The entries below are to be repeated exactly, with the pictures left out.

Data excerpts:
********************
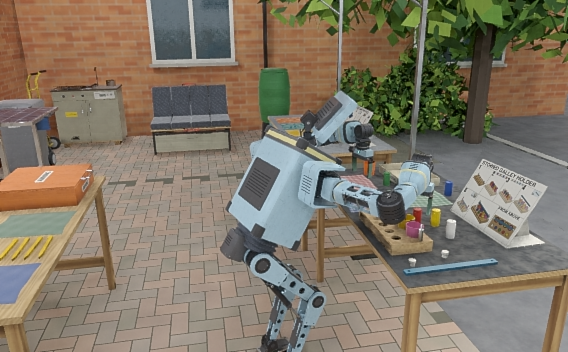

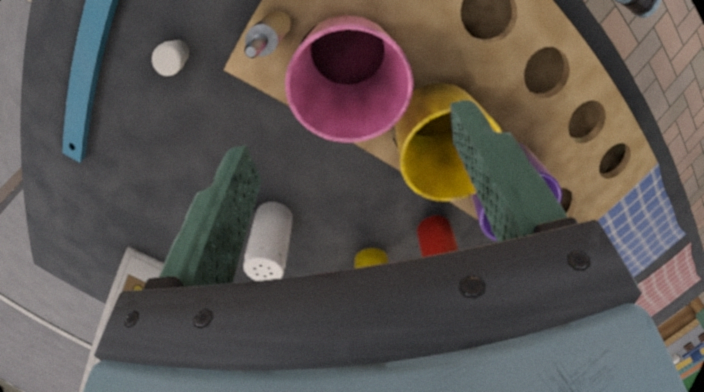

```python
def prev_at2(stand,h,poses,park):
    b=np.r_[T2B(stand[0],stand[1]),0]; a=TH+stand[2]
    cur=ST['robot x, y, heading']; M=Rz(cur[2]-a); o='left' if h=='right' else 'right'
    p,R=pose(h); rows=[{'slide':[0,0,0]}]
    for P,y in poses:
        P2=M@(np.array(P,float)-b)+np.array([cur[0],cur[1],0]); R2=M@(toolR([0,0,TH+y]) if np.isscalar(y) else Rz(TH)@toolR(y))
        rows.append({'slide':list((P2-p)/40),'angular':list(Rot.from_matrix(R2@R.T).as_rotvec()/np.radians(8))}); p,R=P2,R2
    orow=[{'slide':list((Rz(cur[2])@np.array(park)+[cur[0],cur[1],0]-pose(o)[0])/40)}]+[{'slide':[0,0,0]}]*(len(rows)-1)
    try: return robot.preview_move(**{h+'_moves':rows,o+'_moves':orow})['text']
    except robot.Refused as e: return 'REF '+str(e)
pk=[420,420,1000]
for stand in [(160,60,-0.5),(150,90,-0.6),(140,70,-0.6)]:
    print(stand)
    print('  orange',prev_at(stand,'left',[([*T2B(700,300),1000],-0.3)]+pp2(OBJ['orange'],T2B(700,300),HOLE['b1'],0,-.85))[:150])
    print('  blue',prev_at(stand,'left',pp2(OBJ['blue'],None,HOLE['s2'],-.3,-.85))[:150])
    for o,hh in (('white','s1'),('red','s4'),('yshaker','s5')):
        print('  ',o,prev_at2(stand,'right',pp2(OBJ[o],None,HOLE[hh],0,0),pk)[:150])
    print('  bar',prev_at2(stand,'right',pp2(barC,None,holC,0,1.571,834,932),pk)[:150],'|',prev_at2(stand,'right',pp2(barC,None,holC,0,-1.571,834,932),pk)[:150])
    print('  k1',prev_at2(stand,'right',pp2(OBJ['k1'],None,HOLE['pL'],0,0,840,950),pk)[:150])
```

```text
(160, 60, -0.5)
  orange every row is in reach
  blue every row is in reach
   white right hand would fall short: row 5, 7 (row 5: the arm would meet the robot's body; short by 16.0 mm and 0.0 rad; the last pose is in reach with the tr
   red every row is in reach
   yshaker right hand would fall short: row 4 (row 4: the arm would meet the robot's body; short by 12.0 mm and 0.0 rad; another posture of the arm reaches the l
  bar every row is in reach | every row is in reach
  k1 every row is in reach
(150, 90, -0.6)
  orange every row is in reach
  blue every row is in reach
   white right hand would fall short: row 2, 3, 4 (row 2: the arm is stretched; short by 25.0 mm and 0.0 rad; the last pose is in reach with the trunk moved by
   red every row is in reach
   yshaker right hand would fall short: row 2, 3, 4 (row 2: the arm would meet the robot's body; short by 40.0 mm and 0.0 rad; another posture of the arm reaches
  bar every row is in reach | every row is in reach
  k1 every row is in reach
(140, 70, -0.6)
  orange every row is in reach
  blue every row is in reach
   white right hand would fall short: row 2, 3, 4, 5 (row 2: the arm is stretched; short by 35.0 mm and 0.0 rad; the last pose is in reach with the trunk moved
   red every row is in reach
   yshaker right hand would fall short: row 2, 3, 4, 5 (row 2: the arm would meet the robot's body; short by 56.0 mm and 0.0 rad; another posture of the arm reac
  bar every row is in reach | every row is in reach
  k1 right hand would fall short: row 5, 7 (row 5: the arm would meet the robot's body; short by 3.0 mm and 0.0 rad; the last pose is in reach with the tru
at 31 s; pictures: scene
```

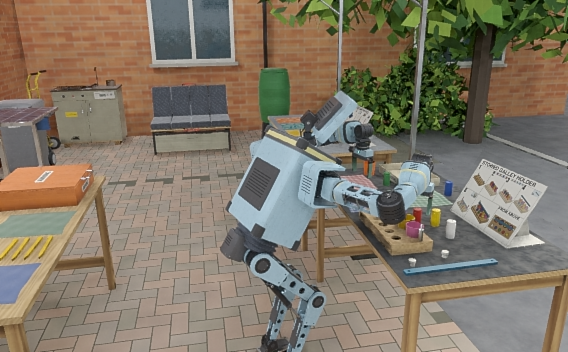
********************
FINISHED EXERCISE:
```python
def prev_at2(stand,h,poses,park):
    b=np.r_[T2B(stand[0],stand[1]),0]; a=TH+stand[2]
    cur=ST['robot x, y, heading']; M=Rz(cur[2]-a); o='left' if h=='right' else 'right'
    p,R=pose(h); rows=[{'slide':[0,0,0]}]
    for P,y in poses:
        P2=M@(np.array(P,float)-b)+np.array([cur[0],cur[1],0]); R2=M@(toolR([0,0,TH+y]) if np.isscalar(y) else Rz(TH)@toolR(y))
        rows.append({'slide':list((P2-p)/40),'angular':list(Rot.from_matrix(R2@R.T).as_rotvec()/np.radians(8))}); p,R=P2,R2
    orow=[{'slide':list((Rz(cur[2])@np.array(park)+[cur[0],cur[1],0]-pose(o)[0])/40)}]+[{'slide':[0,0,0]}]*(len(rows)-1)
    try: return robot.preview_move(**{h+'_moves':rows,o+'_moves':orow})['text']
    except robot.Refused as e: return 'REF '+str(e)
pk=[420,420,1000]
for stand in [(160,60,-0.5),(150,90,-0.6),(140,70,-0.6)]:
    print(stand)
    print('  orange',prev_at(stand,'left',[([*T2B(700,300),1000],-0.3)]+pp2(OBJ['orange'],T2B(700,300),HOLE['b1'],0,-.85))[:150])
    print('  blue',prev_at(stand,'left',pp2(OBJ['blue'],None,HOLE['s2'],-.3,-.85))[:150])
    for o,hh in (('white','s1'),('red','s4'),('yshaker','s5')):
        print('  ',o,prev_at2(stand,'right',pp2(OBJ[o],None,HOLE[hh],0,0),pk)[:150])
    print('  bar',prev_at2(stand,'right',pp2(barC,None,holC,0,1.571,834,932),pk)[:150],'|',prev_at2(stand,'right',pp2(barC,None,holC,0,-1.571,834,932),pk)[:150])
    print('  k1',prev_at2(stand,'right',pp2(OBJ['k1'],None,HOLE['pL'],0,0,840,950),pk)[:150])
```

```text
(160, 60, -0.5)
  orange every row is in reach
  blue every row is in reach
   white right hand would fall short: row 5, 7 (row 5: the arm would meet the robot's body; short by 16.0 mm and 0.0 rad; the last pose is in reach with the tr
   red every row is in reach
   yshaker right hand would fall short: row 4 (row 4: the arm would meet the robot's body; short by 12.0 mm and 0.0 rad; another posture of the arm reaches the l
  bar every row is in reach | every row is in reach
  k1 every row is in reach
(150, 90, -0.6)
  orange every row is in reach
  blue every row is in reach
   white right hand would fall short: row 2, 3, 4 (row 2: the arm is stretched; short by 25.0 mm and 0.0 rad; the last pose is in reach with the trunk moved by
   red every row is in reach
   yshaker right hand would fall short: row 2, 3, 4 (row 2: the arm would meet the robot's body; short by 40.0 mm and 0.0 rad; another posture of the arm reaches
  bar every row is in reach | every row is in reach
  k1 every row is in reach
(140, 70, -0.6)
  orange every row is in reach
  blue every row is in reach
   white right hand would fall short: row 2, 3, 4, 5 (row 2: the arm is stretched; short by 35.0 mm and 0.0 rad; the last pose is in reach with the trunk moved
   red every row is in reach
   yshaker right hand would fall short: row 2, 3, 4, 5 (row 2: the arm would meet the robot's body; short by 56.0 mm and 0.0 rad; another posture of the arm reac
  bar every row is in reach | every row is in reach
  k1 right hand would fall short: row 5, 7 (row 5: the arm would meet the robot's body; short by 3.0 mm and 0.0 rad; the last pose is in reach with the tru
at 31 s; pictures: scene
```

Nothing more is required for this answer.